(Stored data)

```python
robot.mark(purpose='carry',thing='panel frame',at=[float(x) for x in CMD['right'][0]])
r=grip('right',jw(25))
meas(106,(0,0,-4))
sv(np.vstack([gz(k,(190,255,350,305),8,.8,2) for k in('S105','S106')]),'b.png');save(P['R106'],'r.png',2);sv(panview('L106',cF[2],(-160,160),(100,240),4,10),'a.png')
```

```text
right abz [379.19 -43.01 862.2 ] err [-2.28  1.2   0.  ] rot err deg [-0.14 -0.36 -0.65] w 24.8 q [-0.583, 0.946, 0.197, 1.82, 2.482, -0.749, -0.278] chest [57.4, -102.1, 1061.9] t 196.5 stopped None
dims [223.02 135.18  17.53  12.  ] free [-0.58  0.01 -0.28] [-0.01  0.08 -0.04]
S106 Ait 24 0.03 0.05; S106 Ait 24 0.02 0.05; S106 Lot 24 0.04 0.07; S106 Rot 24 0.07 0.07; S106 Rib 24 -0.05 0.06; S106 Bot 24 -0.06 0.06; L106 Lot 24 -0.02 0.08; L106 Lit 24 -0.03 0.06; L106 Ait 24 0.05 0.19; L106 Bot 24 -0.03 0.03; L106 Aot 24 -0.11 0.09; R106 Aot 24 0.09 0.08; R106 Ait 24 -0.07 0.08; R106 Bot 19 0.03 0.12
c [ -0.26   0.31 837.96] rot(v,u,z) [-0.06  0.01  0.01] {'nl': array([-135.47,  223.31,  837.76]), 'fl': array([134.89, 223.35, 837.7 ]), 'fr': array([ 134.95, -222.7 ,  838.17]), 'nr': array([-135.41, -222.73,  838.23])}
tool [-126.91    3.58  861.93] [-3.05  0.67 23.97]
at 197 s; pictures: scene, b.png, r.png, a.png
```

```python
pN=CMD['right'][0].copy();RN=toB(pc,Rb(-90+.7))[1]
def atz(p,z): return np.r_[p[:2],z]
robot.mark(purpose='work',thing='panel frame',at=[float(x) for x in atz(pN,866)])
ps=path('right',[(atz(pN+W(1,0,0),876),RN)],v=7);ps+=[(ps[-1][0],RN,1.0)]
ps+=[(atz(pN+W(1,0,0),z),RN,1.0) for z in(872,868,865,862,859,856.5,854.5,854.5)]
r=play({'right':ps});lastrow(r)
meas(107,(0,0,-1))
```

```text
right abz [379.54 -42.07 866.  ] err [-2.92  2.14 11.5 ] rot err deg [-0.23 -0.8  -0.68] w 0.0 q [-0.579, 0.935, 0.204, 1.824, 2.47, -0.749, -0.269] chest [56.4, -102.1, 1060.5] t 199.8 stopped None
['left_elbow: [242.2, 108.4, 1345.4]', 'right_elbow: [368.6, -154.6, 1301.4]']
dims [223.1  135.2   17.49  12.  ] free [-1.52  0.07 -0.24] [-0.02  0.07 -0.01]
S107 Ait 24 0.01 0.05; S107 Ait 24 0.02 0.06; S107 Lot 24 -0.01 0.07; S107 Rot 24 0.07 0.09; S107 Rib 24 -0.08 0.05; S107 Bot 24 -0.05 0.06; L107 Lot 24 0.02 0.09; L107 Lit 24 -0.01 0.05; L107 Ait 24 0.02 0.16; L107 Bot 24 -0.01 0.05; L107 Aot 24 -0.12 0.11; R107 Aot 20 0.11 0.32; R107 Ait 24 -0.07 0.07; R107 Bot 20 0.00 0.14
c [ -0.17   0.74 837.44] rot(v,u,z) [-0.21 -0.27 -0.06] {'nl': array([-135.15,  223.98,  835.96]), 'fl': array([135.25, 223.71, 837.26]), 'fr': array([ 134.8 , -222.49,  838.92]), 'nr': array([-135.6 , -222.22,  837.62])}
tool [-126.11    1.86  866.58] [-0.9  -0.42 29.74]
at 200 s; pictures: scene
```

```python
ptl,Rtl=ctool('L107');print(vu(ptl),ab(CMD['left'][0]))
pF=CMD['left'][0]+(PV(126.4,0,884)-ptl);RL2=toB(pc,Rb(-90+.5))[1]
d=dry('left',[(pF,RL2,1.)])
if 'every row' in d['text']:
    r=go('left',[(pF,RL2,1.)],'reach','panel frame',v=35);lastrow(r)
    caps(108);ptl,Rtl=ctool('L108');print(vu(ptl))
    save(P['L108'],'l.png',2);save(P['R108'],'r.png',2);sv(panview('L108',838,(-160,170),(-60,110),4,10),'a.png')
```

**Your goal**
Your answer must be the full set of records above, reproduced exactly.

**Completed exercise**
```python
robot.mark(purpose='carry',thing='panel frame',at=[float(x) for x in CMD['right'][0]])
r=grip('right',jw(25))
meas(106,(0,0,-4))
sv(np.vstack([gz(k,(190,255,350,305),8,.8,2) for k in('S105','S106')]),'b.png');save(P['R106'],'r.png',2);sv(panview('L106',cF[2],(-160,160),(100,240),4,10),'a.png')
```

```text
right abz [379.19 -43.01 862.2 ] err [-2.28  1.2   0.  ] rot err deg [-0.14 -0.36 -0.65] w 24.8 q [-0.583, 0.946, 0.197, 1.82, 2.482, -0.749, -0.278] chest [57.4, -102.1, 1061.9] t 196.5 stopped None
dims [223.02 135.18  17.53  12.  ] free [-0.58  0.01 -0.28] [-0.01  0.08 -0.04]
S106 Ait 24 0.03 0.05; S106 Ait 24 0.02 0.05; S106 Lot 24 0.04 0.07; S106 Rot 24 0.07 0.07; S106 Rib 24 -0.05 0.06; S106 Bot 24 -0.06 0.06; L106 Lot 24 -0.02 0.08; L106 Lit 24 -0.03 0.06; L106 Ait 24 0.05 0.19; L106 Bot 24 -0.03 0.03; L106 Aot 24 -0.11 0.09; R106 Aot 24 0.09 0.08; R106 Ait 24 -0.07 0.08; R106 Bot 19 0.03 0.12
c [ -0.26   0.31 837.96] rot(v,u,z) [-0.06  0.01  0.01] {'nl': array([-135.47,  223.31,  837.76]), 'fl': array([134.89, 223.35, 837.7 ]), 'fr': array([ 134.95, -222.7 ,  838.17]), 'nr': array([-135.41, -222.73,  838.23])}
tool [-126.91    3.58  861.93] [-3.05  0.67 23.97]
at 197 s; pictures: scene, b.png, r.png, a.png
```

```python
pN=CMD['right'][0].copy();RN=toB(pc,Rb(-90+.7))[1]
def atz(p,z): return np.r_[p[:2],z]
robot.mark(purpose='work',thing='panel frame',at=[float(x) for x in atz(pN,866)])
ps=path('right',[(atz(pN+W(1,0,0),876),RN)],v=7);ps+=[(ps[-1][0],RN,1.0)]
ps+=[(atz(pN+W(1,0,0),z),RN,1.0) for z in(872,868,865,862,859,856.5,854.5,854.5)]
r=play({'right':ps});lastrow(r)
meas(107,(0,0,-1))
```

```text
right abz [379.54 -42.07 866.  ] err [-2.92  2.14 11.5 ] rot err deg [-0.23 -0.8  -0.68] w 0.0 q [-0.579, 0.935, 0.204, 1.824, 2.47, -0.749, -0.269] chest [56.4, -102.1, 1060.5] t 199.8 stopped None
['left_elbow: [242.2, 108.4, 1345.4]', 'right_elbow: [368.6, -154.6, 1301.4]']
dims [223.1  135.2   17.49  12.  ] free [-1.52  0.07 -0.24] [-0.02  0.07 -0.01]
S107 Ait 24 0.01 0.05; S107 Ait 24 0.02 0.06; S107 Lot 24 -0.01 0.07; S107 Rot 24 0.07 0.09; S107 Rib 24 -0.08 0.05; S107 Bot 24 -0.05 0.06; L107 Lot 24 0.02 0.09; L107 Lit 24 -0.01 0.05; L107 Ait 24 0.02 0.16; L107 Bot 24 -0.01 0.05; L107 Aot 24 -0.12 0.11; R107 Aot 20 0.11 0.32; R107 Ait 24 -0.07 0.07; R107 Bot 20 0.00 0.14
c [ -0.17   0.74 837.44] rot(v,u,z) [-0.21 -0.27 -0.06] {'nl': array([-135.15,  223.98,  835.96]), 'fl': array([135.25, 223.71, 837.26]), 'fr': array([ 134.8 , -222.49,  838.92]), 'nr': array([-135.6 , -222.22,  837.62])}
tool [-126.11    1.86  866.58] [-0.9  -0.42 29.74]
at 200 s; pictures: scene
```

```python
ptl,Rtl=ctool('L107');print(vu(ptl),ab(CMD['left'][0]))
pF=CMD['left'][0]+(PV(126.4,0,884)-ptl);RL2=toB(pc,Rb(-90+.5))[1]
d=dry('left',[(pF,RL2,1.)])
if 'every row' in d['text']:
    r=go('left',[(pF,RL2,1.)],'reach','panel frame',v=35);lastrow(r)
    caps(108);ptl,Rtl=ctool('L108');print(vu(ptl))
    save(P['L108'],'l.png',2);save(P['R108'],'r.png',2);sv(panview('L108',838,(-160,170),(-60,110),4,10),'a.png')
```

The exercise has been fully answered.